Is not accepting
cash legal?

Magnified dollar bigger


It had to happen sooner or later. “No cash accepted” signs are popping up.

Not long ago, CBS News Moneywatch reported that …

… increasing numbers of restaurants and retailers are now snubbing the lowly dollar bill.

Some merchants such as SweetGreen, a salad chain, refuse to open their registers for cash, telling customers they can pay only with mobile payments or cards. With some newer vending machines, only a card or mobile wallet will get that cold Coca-Cola to roll down the chute.

For many merchants, the benefits of accepting only plastics and digital payment more than compensate for interchange fees. No cash on hand means no worries about holdups, short change artists, pilfering employees, or opportunists grabbing cash from an open till. It makes tracking inventory a snap. It speeds transactions, since cashiers needn’t take time to count out change. It also alleviates the problem of employees who can’t figure out how to count out change, a solid merchant benefit even if it doesn’t speak well for the rising generation’s math skills.

But … is not accepting cash legal?

Since every U.S. bill says, “This note is legal tender for all debts, private and public,” one might ask if it’s legal for an establishment not to accept cash. Apparently many indeed do ask, as evidenced by the fact that no less than the U.S. Department of the Treasury felt it necessary to weigh in on the matter:

… the Coinage Act of 1965 … states: “United States coins and currency (including Federal reserve notes and circulating notes of Federal reserve banks and national banks) are legal tender for all debts, public charges, taxes, and dues.”

This statute means that all United States money as identified above are a valid and legal offer of payment for debts when tendered to a creditor. There is, however, no Federal statute mandating that a private business, a person or an organization must accept currency or coins as for payment for goods and/or services.  [Italics added.]

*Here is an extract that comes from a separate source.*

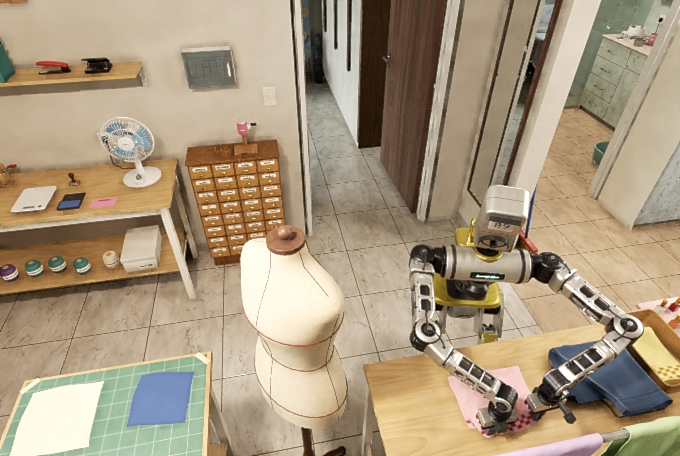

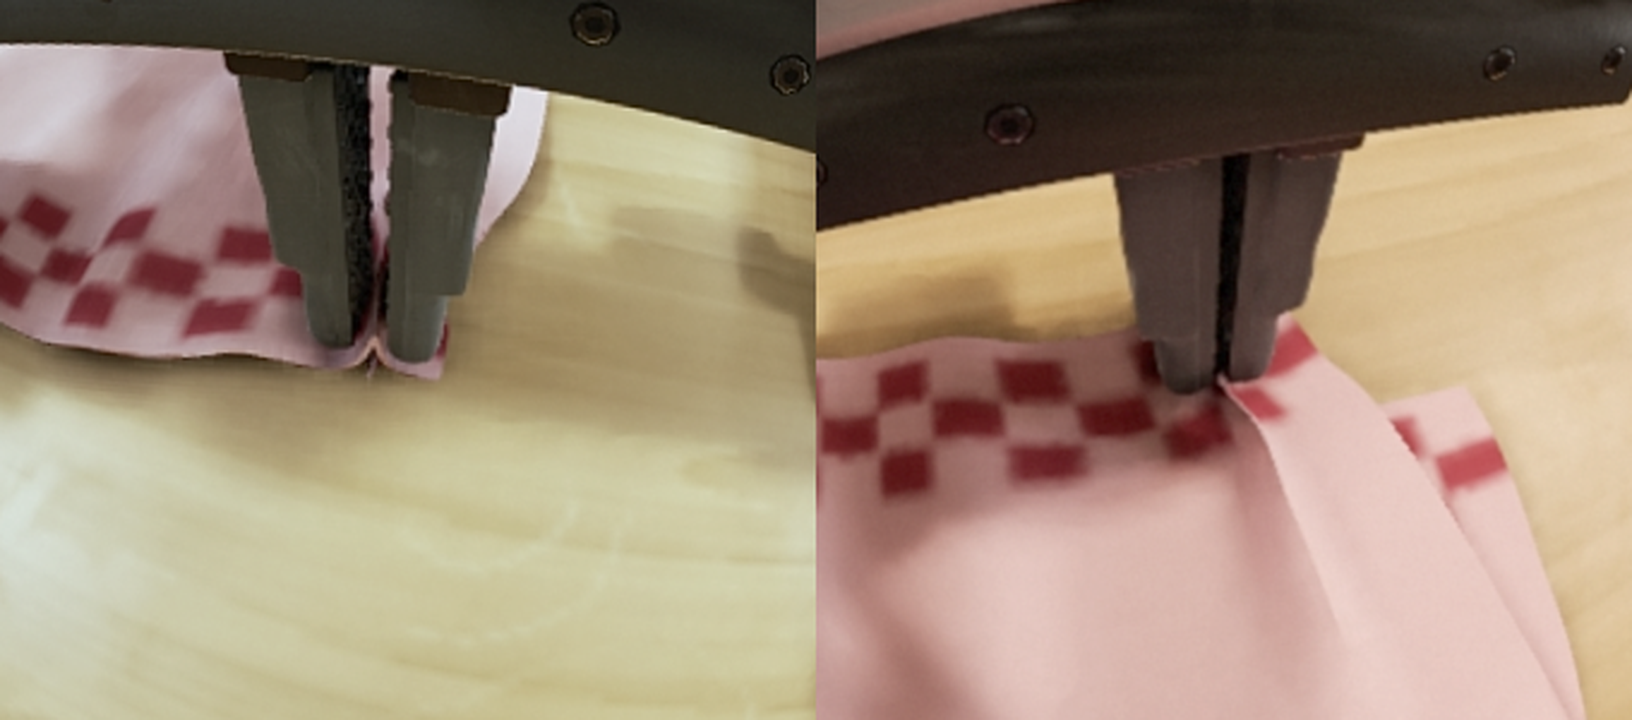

As to the distinction between debt and not-debt, The Fiscal Times explained,

Let us say it is very late at night and you need gasoline for your car … until the customer has put gas into the car, the customer does not owe the station owner anything. However, if the customer is allowed to pump gasoline into the car first and then pay, the owner must accept all types of U.S. bills because the customer has a debt to pay.

The same issue arises on an airplane. If you want to buy a drink for $5, the airline doesn’t have to accept your cash as long as it requires you to pay for the drink first.

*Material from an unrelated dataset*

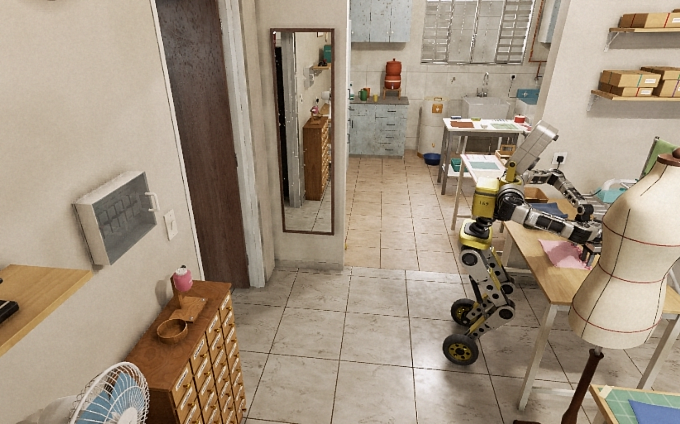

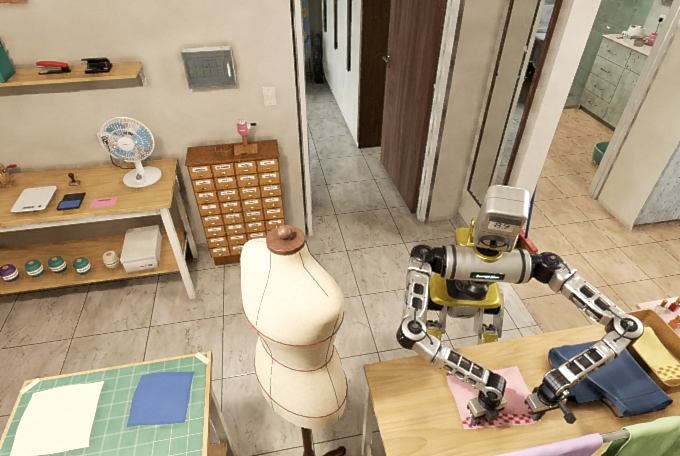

The Department of the Treasury statement further explains:

Private businesses are free to develop their own policies on whether or not to accept cash unless there is a State law which says otherwise.

One state, Massachusetts, does say otherwise. Returning to The Fiscal Times article:

Massachusetts … actually does have a law on the books that requires all retail establishments to accept cash payments. However, at the present moment this law appears relatively unknown, the exact definition of a retail establishment is unclear, but most importantly the law specifies no penalties for breaking the law.

Don’t expect such a law on the national level, not least because even the United States government would stand to gain considerably from going cashless. According to “The Cost of Cash in the United States” by Bhaskar Chakravoti and Benjamin D. Mazotta of Tufts University’s The Fletcher School, cash costs the U.S. about $200 billion annually:

The most important cost of cash to the US government is forgone tax revenue from cash transactions. A conservative estimate yields this value to be $100 billion annually. The government also incurs cash-related expenses from the production and distribution of cash in the United States. In 2012, these costs totaled $1.2 billion.

Cash will still be around for a long time

As I have written before, cash is not likely to fully exit American commerce. As the above-cited Moneywatch piece points out,

About one out of 13 U.S. households are unbanked, which means they have don’t traditional banking accounts, such as checking or savings accounts. Such families tend to be lower-income and rely on cash to make their purchases.

Even consumers with bank accounts rely on cash at certain times. Cash comes in handy for gifts, tipping for great service, and, when needful or simply desirable, not leaving a paper or digital trail.

Ironically enough, the law seems to require banks, the very champions of plastics and digital payments, to accept cash for loan payments. But who knows? That may change. Indeed, the future these days seems to change every hour. It keeps the digital payments business exciting.